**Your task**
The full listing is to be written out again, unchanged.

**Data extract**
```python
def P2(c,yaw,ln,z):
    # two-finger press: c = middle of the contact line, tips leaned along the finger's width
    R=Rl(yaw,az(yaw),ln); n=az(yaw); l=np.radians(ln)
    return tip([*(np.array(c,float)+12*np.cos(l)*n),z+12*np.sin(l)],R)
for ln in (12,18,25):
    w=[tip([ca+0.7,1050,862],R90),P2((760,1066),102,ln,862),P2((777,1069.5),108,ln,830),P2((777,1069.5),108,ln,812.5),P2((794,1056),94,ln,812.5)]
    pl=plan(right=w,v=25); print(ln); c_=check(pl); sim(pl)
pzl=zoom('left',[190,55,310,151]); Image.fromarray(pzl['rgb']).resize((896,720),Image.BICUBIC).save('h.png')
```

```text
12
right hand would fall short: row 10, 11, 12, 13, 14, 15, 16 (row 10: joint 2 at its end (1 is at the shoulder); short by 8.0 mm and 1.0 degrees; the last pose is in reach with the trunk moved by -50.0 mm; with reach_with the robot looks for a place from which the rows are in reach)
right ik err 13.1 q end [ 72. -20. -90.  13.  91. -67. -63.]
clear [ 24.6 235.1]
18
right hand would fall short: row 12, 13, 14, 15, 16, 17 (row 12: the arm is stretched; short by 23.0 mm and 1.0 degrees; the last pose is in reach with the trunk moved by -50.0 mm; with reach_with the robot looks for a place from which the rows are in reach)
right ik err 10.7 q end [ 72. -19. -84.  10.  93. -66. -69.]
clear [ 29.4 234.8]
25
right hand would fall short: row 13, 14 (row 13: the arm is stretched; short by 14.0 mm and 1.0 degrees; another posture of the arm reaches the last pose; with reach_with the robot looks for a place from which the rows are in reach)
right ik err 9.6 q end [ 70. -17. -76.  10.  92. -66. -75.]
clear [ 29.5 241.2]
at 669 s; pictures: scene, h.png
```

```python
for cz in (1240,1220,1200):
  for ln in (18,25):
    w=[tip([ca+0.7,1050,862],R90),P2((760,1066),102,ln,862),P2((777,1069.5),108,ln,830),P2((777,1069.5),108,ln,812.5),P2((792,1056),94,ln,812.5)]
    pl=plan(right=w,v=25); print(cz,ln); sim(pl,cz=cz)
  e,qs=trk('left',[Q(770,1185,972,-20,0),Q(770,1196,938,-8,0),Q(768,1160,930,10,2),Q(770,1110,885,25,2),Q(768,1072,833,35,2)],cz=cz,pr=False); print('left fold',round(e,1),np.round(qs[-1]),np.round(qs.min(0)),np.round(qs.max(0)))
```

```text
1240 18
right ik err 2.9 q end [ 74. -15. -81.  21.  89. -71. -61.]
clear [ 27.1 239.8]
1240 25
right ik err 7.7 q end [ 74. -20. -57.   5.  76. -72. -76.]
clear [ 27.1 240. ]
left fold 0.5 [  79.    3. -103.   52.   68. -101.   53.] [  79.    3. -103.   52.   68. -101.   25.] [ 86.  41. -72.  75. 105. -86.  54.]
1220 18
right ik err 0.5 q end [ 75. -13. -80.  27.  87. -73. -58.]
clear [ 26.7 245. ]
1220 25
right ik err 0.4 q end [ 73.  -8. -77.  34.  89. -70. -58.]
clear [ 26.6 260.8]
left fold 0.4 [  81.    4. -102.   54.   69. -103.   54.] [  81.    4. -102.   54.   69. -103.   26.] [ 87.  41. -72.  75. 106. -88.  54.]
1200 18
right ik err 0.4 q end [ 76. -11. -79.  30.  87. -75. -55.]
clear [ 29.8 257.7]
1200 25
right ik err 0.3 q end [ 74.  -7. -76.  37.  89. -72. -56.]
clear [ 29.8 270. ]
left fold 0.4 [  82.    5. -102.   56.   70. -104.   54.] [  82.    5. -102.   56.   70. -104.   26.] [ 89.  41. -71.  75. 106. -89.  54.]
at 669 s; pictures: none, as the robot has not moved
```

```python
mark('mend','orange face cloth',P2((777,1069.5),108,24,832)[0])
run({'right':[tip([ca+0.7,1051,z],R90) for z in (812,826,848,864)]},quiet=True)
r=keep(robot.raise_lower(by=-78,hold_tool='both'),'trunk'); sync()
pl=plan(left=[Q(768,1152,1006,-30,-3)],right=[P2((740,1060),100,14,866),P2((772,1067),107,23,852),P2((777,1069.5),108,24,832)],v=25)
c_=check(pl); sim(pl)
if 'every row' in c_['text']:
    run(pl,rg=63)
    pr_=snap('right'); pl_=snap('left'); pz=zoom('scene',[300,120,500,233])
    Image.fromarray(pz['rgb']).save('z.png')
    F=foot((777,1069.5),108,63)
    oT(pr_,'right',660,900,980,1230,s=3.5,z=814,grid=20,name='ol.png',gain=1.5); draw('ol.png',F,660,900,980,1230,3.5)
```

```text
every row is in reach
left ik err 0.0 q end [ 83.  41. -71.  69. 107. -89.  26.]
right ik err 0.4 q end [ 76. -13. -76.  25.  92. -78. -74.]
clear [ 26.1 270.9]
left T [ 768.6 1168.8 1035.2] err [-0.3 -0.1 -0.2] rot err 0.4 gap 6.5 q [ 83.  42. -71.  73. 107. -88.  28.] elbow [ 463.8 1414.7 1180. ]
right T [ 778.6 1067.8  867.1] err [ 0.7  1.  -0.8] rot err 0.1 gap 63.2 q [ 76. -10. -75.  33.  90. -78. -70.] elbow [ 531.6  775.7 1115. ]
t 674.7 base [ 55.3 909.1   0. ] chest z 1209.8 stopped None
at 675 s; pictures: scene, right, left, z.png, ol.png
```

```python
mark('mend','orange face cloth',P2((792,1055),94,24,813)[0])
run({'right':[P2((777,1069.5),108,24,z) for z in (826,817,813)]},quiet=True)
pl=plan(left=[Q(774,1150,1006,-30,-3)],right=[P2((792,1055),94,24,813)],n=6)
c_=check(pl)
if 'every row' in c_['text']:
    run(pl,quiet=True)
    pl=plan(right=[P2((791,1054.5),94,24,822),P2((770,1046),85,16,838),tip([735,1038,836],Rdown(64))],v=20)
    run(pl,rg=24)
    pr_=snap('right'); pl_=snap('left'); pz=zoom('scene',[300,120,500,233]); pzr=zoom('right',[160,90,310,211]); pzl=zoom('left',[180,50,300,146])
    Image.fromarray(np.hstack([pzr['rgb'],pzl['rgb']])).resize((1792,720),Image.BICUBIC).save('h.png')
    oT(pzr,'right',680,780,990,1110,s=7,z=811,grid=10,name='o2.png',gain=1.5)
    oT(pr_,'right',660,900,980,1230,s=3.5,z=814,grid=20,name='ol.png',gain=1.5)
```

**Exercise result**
```python
def P2(c,yaw,ln,z):
    # two-finger press: c = middle of the contact line, tips leaned along the finger's width
    R=Rl(yaw,az(yaw),ln); n=az(yaw); l=np.radians(ln)
    return tip([*(np.array(c,float)+12*np.cos(l)*n),z+12*np.sin(l)],R)
for ln in (12,18,25):
    w=[tip([ca+0.7,1050,862],R90),P2((760,1066),102,ln,862),P2((777,1069.5),108,ln,830),P2((777,1069.5),108,ln,812.5),P2((794,1056),94,ln,812.5)]
    pl=plan(right=w,v=25); print(ln); c_=check(pl); sim(pl)
pzl=zoom('left',[190,55,310,151]); Image.fromarray(pzl['rgb']).resize((896,720),Image.BICUBIC).save('h.png')
```

```text
12
right hand would fall short: row 10, 11, 12, 13, 14, 15, 16 (row 10: joint 2 at its end (1 is at the shoulder); short by 8.0 mm and 1.0 degrees; the last pose is in reach with the trunk moved by -50.0 mm; with reach_with the robot looks for a place from which the rows are in reach)
right ik err 13.1 q end [ 72. -20. -90.  13.  91. -67. -63.]
clear [ 24.6 235.1]
18
right hand would fall short: row 12, 13, 14, 15, 16, 17 (row 12: the arm is stretched; short by 23.0 mm and 1.0 degrees; the last pose is in reach with the trunk moved by -50.0 mm; with reach_with the robot looks for a place from which the rows are in reach)
right ik err 10.7 q end [ 72. -19. -84.  10.  93. -66. -69.]
clear [ 29.4 234.8]
25
right hand would fall short: row 13, 14 (row 13: the arm is stretched; short by 14.0 mm and 1.0 degrees; another posture of the arm reaches the last pose; with reach_with the robot looks for a place from which the rows are in reach)
right ik err 9.6 q end [ 70. -17. -76.  10.  92. -66. -75.]
clear [ 29.5 241.2]
at 669 s; pictures: scene, h.png
```

```python
for cz in (1240,1220,1200):
  for ln in (18,25):
    w=[tip([ca+0.7,1050,862],R90),P2((760,1066),102,ln,862),P2((777,1069.5),108,ln,830),P2((777,1069.5),108,ln,812.5),P2((792,1056),94,ln,812.5)]
    pl=plan(right=w,v=25); print(cz,ln); sim(pl,cz=cz)
  e,qs=trk('left',[Q(770,1185,972,-20,0),Q(770,1196,938,-8,0),Q(768,1160,930,10,2),Q(770,1110,885,25,2),Q(768,1072,833,35,2)],cz=cz,pr=False); print('left fold',round(e,1),np.round(qs[-1]),np.round(qs.min(0)),np.round(qs.max(0)))
```

```text
1240 18
right ik err 2.9 q end [ 74. -15. -81.  21.  89. -71. -61.]
clear [ 27.1 239.8]
1240 25
right ik err 7.7 q end [ 74. -20. -57.   5.  76. -72. -76.]
clear [ 27.1 240. ]
left fold 0.5 [  79.    3. -103.   52.   68. -101.   53.] [  79.    3. -103.   52.   68. -101.   25.] [ 86.  41. -72.  75. 105. -86.  54.]
1220 18
right ik err 0.5 q end [ 75. -13. -80.  27.  87. -73. -58.]
clear [ 26.7 245. ]
1220 25
right ik err 0.4 q end [ 73.  -8. -77.  34.  89. -70. -58.]
clear [ 26.6 260.8]
left fold 0.4 [  81.    4. -102.   54.   69. -103.   54.] [  81.    4. -102.   54.   69. -103.   26.] [ 87.  41. -72.  75. 106. -88.  54.]
1200 18
right ik err 0.4 q end [ 76. -11. -79.  30.  87. -75. -55.]
clear [ 29.8 257.7]
1200 25
right ik err 0.3 q end [ 74.  -7. -76.  37.  89. -72. -56.]
clear [ 29.8 270. ]
left fold 0.4 [  82.    5. -102.   56.   70. -104.   54.] [  82.    5. -102.   56.   70. -104.   26.] [ 89.  41. -71.  75. 106. -89.  54.]
at 669 s; pictures: none, as the robot has not moved
```

```python
mark('mend','orange face cloth',P2((777,1069.5),108,24,832)[0])
run({'right':[tip([ca+0.7,1051,z],R90) for z in (812,826,848,864)]},quiet=True)
r=keep(robot.raise_lower(by=-78,hold_tool='both'),'trunk'); sync()
pl=plan(left=[Q(768,1152,1006,-30,-3)],right=[P2((740,1060),100,14,866),P2((772,1067),107,23,852),P2((777,1069.5),108,24,832)],v=25)
c_=check(pl); sim(pl)
if 'every row' in c_['text']:
    run(pl,rg=63)
    pr_=snap('right'); pl_=snap('left'); pz=zoom('scene',[300,120,500,233])
    Image.fromarray(pz['rgb']).save('z.png')
    F=foot((777,1069.5),108,63)
    oT(pr_,'right',660,900,980,1230,s=3.5,z=814,grid=20,name='ol.png',gain=1.5); draw('ol.png',F,660,900,980,1230,3.5)
```

```text
every row is in reach
left ik err 0.0 q end [ 83.  41. -71.  69. 107. -89.  26.]
right ik err 0.4 q end [ 76. -13. -76.  25.  92. -78. -74.]
clear [ 26.1 270.9]
left T [ 768.6 1168.8 1035.2] err [-0.3 -0.1 -0.2] rot err 0.4 gap 6.5 q [ 83.  42. -71.  73. 107. -88.  28.] elbow [ 463.8 1414.7 1180. ]
right T [ 778.6 1067.8  867.1] err [ 0.7  1.  -0.8] rot err 0.1 gap 63.2 q [ 76. -10. -75.  33.  90. -78. -70.] elbow [ 531.6  775.7 1115. ]
t 674.7 base [ 55.3 909.1   0. ] chest z 1209.8 stopped None
at 675 s; pictures: scene, right, left, z.png, ol.png
```

```python
mark('mend','orange face cloth',P2((792,1055),94,24,813)[0])
run({'right':[P2((777,1069.5),108,24,z) for z in (826,817,813)]},quiet=True)
pl=plan(left=[Q(774,1150,1006,-30,-3)],right=[P2((792,1055),94,24,813)],n=6)
c_=check(pl)
if 'every row' in c_['text']:
    run(pl,quiet=True)
    pl=plan(right=[P2((791,1054.5),94,24,822),P2((770,1046),85,16,838),tip([735,1038,836],Rdown(64))],v=20)
    run(pl,rg=24)
    pr_=snap('right'); pl_=snap('left'); pz=zoom('scene',[300,120,500,233]); pzr=zoom('right',[160,90,310,211]); pzl=zoom('left',[180,50,300,146])
    Image.fromarray(np.hstack([pzr['rgb'],pzl['rgb']])).resize((1792,720),Image.BICUBIC).save('h.png')
    oT(pzr,'right',680,780,990,1110,s=7,z=811,grid=10,name='o2.png',gain=1.5)
    oT(pr_,'right',660,900,980,1230,s=3.5,z=814,grid=20,name='ol.png',gain=1.5)
```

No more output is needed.